Antarctica

 

Antarctica. The most inhospitable continent on the planet. The most lonely, desolate, godforsaken land, it is also one of the most difficult places on earth to get to.  Notwithstanding this isolation, it has inspired and attracted generations of adventurers willing to endure extraordinary deprivation in order to unlock the innermost secrets of this snow and ice covered land.  Even nowadays, the vast majority of  tourists to Antarctica, ourselves included, spend no more than a couple of days at a time visiting the continent’s northernmost extremities, mainly around the tip of the Antarctic Peninsula.  Even that requires travel to the very south of South America and then taking on the vagaries of the Southern Ocean, the wildest, roughest sea in the world.   In the known history of mankind, no more than about 300,000 people have set foot on Antarctica.

And yet by all accounts, Antarctica with its snow capped peaks, ice filled waters and extraordinary array of wildlife found nowhere else on earth, is one of the most beautiful places imaginable.  The most common question we are asked is “Why? Why are you bothering to go there?”  The temptation is to answer with the age old  retort “Because it’s there”.  But perhaps a better answer is to draw on the writings of  some of the earliest explorers who, as they crossed the Antarctic Circle and approached this unknown land for the first time,  were inspired by the overwhelming beauty of the place to pen the most eloquent discriptions of what they were experiencing.
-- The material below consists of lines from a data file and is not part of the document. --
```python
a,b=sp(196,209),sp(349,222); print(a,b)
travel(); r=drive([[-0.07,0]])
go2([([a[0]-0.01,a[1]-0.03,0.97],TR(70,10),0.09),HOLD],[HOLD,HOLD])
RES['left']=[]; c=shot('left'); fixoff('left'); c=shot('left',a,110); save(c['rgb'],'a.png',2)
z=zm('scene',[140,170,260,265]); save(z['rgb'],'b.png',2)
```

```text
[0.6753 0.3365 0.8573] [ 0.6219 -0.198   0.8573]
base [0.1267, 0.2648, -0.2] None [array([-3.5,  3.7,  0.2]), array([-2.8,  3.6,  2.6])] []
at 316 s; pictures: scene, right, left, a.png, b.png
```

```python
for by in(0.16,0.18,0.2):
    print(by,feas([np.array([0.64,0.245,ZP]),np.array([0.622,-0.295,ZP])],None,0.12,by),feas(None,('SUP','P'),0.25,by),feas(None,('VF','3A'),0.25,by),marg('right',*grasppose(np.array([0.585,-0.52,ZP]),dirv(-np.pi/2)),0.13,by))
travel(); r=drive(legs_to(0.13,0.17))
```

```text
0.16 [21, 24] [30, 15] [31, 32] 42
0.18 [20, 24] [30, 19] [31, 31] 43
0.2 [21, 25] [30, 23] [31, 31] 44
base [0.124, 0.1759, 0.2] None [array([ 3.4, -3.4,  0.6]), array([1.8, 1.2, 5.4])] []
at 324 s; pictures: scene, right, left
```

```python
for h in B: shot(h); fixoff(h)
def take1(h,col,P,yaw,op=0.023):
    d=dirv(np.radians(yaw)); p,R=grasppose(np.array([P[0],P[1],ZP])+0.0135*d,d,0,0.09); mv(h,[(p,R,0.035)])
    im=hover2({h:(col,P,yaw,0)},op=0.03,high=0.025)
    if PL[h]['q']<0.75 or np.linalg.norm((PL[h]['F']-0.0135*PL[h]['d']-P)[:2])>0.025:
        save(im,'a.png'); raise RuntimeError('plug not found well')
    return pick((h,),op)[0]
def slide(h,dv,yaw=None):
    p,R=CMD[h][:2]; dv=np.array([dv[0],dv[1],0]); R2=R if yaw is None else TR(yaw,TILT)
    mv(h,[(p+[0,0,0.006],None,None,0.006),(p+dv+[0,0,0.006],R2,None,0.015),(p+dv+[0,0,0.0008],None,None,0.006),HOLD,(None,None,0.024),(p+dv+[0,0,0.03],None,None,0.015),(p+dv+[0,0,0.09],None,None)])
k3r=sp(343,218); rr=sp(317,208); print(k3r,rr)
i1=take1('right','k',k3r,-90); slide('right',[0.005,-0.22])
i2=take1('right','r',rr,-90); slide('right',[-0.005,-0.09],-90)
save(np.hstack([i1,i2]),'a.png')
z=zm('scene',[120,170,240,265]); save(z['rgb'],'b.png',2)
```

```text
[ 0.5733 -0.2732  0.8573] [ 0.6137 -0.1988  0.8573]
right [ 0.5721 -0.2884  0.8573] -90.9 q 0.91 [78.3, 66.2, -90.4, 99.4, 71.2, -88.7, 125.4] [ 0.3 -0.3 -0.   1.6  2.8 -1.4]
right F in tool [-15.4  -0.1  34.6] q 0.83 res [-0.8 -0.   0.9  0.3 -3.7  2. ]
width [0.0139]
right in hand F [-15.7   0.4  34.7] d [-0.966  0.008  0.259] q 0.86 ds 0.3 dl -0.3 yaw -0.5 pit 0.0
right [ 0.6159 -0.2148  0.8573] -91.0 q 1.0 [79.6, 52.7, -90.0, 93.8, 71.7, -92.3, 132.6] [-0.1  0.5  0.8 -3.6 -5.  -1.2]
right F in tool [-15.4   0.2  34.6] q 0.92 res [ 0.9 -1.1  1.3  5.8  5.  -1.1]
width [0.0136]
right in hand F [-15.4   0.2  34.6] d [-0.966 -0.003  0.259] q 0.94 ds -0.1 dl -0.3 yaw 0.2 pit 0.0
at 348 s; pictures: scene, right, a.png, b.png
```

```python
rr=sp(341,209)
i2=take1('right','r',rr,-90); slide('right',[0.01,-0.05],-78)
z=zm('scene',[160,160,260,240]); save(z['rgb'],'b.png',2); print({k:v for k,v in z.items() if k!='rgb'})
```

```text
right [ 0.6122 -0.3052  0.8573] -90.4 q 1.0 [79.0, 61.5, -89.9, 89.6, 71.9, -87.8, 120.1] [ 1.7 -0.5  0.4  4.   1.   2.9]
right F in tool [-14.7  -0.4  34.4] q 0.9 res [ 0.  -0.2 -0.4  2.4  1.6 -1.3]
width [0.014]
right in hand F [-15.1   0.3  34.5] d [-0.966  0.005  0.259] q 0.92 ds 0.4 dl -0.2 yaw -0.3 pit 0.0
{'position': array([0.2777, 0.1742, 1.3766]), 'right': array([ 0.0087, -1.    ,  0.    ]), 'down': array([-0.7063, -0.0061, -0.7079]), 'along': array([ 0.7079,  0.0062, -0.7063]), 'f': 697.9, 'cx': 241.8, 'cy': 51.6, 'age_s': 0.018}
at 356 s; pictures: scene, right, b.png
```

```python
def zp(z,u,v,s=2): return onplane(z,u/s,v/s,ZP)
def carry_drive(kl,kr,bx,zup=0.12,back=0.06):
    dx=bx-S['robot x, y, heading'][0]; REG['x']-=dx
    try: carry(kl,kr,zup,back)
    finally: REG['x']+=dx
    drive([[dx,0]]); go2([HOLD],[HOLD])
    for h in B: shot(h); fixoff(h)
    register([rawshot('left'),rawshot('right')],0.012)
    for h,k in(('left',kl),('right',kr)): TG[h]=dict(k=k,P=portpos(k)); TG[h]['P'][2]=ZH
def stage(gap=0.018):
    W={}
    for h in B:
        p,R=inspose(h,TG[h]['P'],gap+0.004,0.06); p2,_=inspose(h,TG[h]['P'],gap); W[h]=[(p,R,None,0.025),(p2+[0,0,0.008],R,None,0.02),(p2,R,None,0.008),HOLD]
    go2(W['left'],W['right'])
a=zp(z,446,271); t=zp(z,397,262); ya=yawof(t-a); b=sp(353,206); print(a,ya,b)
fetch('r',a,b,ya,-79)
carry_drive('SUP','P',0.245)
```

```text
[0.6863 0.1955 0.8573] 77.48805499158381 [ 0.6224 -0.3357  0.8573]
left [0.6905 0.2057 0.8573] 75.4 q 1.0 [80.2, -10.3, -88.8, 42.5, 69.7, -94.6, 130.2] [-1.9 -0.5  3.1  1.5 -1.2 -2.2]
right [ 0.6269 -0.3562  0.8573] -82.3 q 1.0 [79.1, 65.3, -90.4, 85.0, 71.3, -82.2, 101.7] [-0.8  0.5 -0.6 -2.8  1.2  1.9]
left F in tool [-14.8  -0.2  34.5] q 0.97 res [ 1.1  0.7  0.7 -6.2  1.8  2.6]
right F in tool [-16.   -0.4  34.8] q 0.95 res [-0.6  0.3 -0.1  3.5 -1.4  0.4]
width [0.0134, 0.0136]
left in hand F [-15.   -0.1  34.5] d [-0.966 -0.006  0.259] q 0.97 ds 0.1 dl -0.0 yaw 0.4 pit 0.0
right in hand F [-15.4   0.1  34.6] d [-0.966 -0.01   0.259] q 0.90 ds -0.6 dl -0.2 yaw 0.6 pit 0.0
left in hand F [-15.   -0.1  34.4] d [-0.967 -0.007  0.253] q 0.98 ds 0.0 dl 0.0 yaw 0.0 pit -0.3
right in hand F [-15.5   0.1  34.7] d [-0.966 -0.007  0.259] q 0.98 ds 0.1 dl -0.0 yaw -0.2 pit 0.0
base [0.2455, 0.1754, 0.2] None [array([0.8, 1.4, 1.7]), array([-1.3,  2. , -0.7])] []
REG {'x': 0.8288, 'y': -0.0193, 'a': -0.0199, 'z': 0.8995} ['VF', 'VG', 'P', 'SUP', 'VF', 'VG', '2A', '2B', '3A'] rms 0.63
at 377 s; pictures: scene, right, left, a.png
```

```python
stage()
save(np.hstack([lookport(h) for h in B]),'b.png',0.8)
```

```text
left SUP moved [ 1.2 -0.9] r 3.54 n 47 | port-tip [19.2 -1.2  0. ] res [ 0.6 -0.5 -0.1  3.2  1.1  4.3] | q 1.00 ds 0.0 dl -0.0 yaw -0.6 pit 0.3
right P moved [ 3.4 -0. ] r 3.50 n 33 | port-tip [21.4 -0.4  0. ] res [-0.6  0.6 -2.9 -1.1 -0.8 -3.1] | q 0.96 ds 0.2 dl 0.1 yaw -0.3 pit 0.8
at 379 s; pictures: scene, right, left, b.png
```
“The sunlight at midnight in the pack is perfectly wonderful. One looks out upon endless fields of broken ice, all violet and purple, in the low shadows, and all gold and orange and rose-red on the broken edges which catch the light”

– Edward Wilson, Diary of the Terra Nova Expedition.

“Glancing down from the crow’s nest the ship throws deep shadows over the ice and, while the sun is just below the southern horizon, the still pools of water show delicate blues and greens that no artist can ever do justice to.  It is a scene from fairyland.”

– Edward (Teddy) Evans, South With Scott.

“We have had a marvellous day.  The morning watch was cloudy but it gradually cleared until the sky was a brilliant blue, fading on the horizon into green and pink.  The floes were pink floating in a deep blue sea and all the shadows were mauve.”

– Apsley Cherry-Garrard, The Worst Journey in the World.

“The scene was incomparable.  The northern sky was gloriously rosy and refelcted in the calm sea between the ice, which varied from burnished copper to salmon pink; bergs and packs to the north had a pale greenish hue with deep purple shadows, and the sky shaded to saffron and pale green.  We gazed long at these beautiful effects.”

– Captain Robert Falcon Scott, Scott’s Last Expedition (Scott Journals).

“These days are with one for all time – they are never to be forgotten – and they are to be found nowhere else in the world but at the poles.  One only wishes one could bring a glimpse of it away with one with all its unimaginable beauty.”

– Edward (Teddy) Evans, South With Scott.